知了一聲聲由遠及近,又由近及遠,夏日入夜竟這般困熱難耐,雲娘子半寐半醒,轉了幾個身,心緒始終無法平靜,這一日,是她隻覺得是平生最難熬的一日,卻沒曾想,這僅僅隻是一個開始,她不願再見雲曆,就打發他與那女子一同出去。
坐在床上抱著初見,心裏的滋味越品越苦,始終停不下心中不斷湧出的想法,初見成了癡兒怎麼辦?以後她和初見的日子要怎麼過?雲曆他又……她隻覺得自己要崩潰了,伸手拽過被子將自己埋的不漏一絲縫隙,若是禦醫來初見診治,初見是否就能好轉……
煤油燈透過被子的昏暗燈光讓她感覺疲憊,不知不覺竟就這樣睡了過去。
恍惚中似乎有人走屋內,雲娘子平日裏睡得就淺,輕微的響動就會醒,現在有了初見更少不了每日留心,稍有聲響,她便能覺察,她緩緩睜開眼睛,竟……是婆婆。
她虛弱的起身披了件衣服,婆婆為何深夜前來……
老婦人似乎自知理虧,猶豫的向前邁了兩步,自顧自地坐在床上,幾次張口想要說什麼,卻終究不知如何開口。

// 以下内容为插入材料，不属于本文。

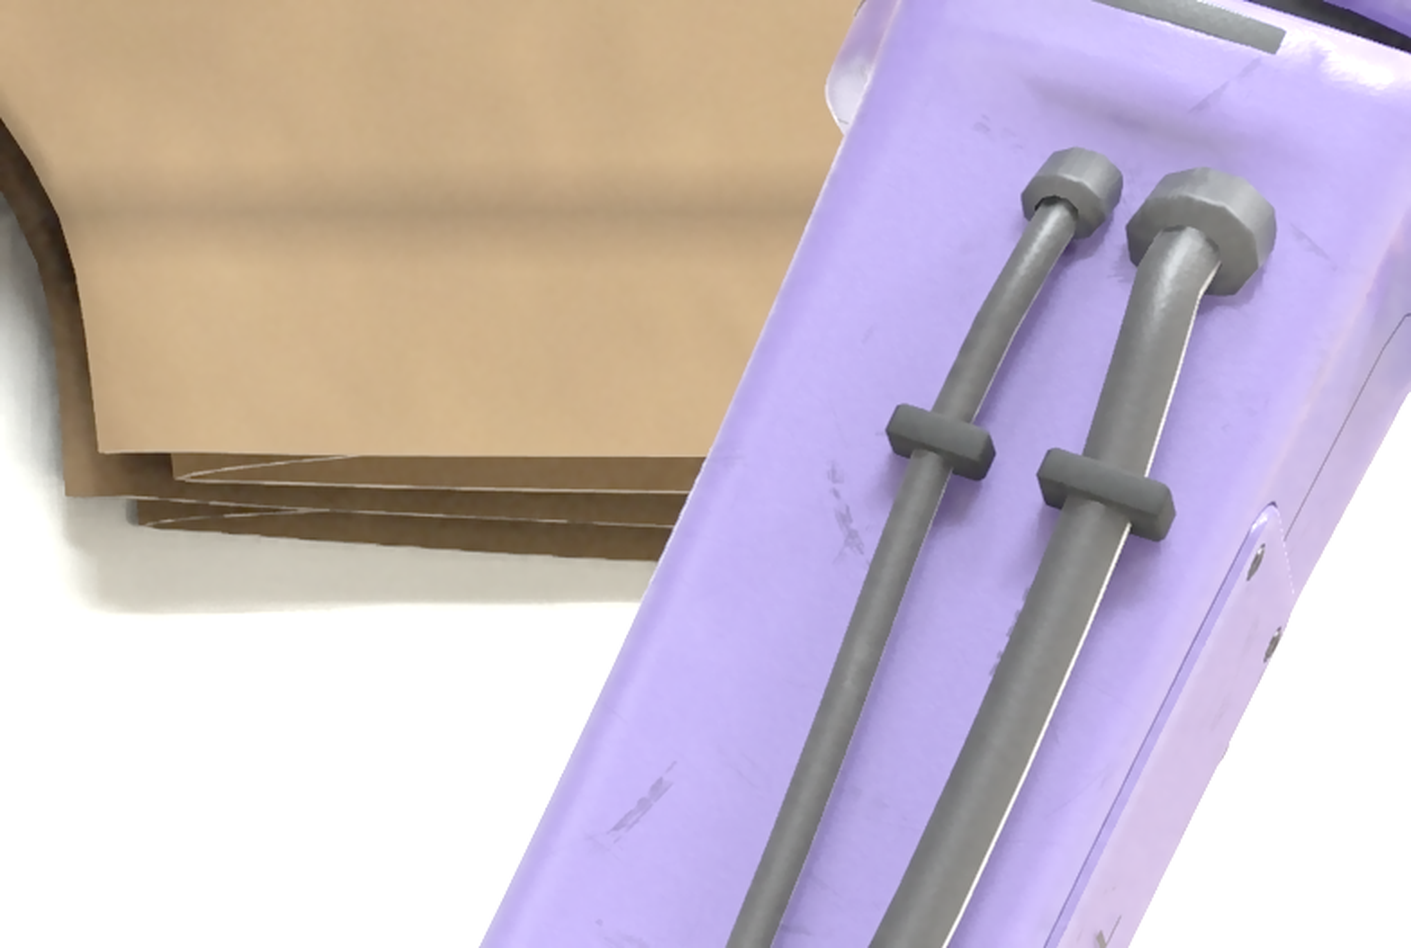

雲娘子看著婆婆的模樣,也良久不知如何開口,重重的歎出一口氣,罷了,雲曆幼年喪父,一直是婆婆撐起這個家,她本來年紀並不算大,卻是過早的生了滿頭白發,婆婆素來是強勢的人,既然她今天肯過來,就說明婆婆已經想明白了,自己又何苦咄咄相逼呢。
雲娘子潤潤喉嚨輕喚了一聲,娘。
老婦人聽到兒媳如此喚她,便也慢慢抬起頭,今日說來的確是自己的不是,可她隻是想支開兒媳,好讓兒子帶沈二小姐回家坐坐,把兩人的事給定下來,兒媳素來性子柔弱,想來也不會再說什麼。可沒想到,確是自己的疏忽,忽略了初見,連她發燒多時也未察覺,惹出如此風波,也不知兒媳現在是如何想的,是否更加反對兒子納妾。
“曆兒的事本不該瞞你的……”
原是為這件事來的嗎?雲娘子以為自己聽錯了,半夜來這裏就是為了談這件事?初見的病還沒好,就……一點愧疚之情都沒有?
“與我無關”冷冷的說出四個字,低頭再不願多看她一眼。
“姝毓,你……”老婦人一時不知如何說下去,手不禁攥了攥袖子,若說納妾倒不必非要她同意,但她若不同意說出去,這街坊鄰裏的麵子上總是掛不住的,今天這事已經到了這個份上,她賠上這老臉也要問出個準話來。
於是咬了咬牙繼續說“你也知道,我從一開始就不讚同曆兒娶你,你也沒個娘家,連你自己都不知道自己家在哪,曆兒娶了你連個可靠的老丈人都沒有!”
一隻飛蛾撲上了燭台,撲騰撲騰的聽得雲娘子心上一陣煩悶,不想多聽一句,可婆婆卻不肯罷休。
“惠君是沈大人的女兒,樣貌好,家室好,要不是歲數大了怎麼也輪不上曆兒。”老婦人像是自言自語著,完全沒注意到雲娘子此時身子都在不住顫抖。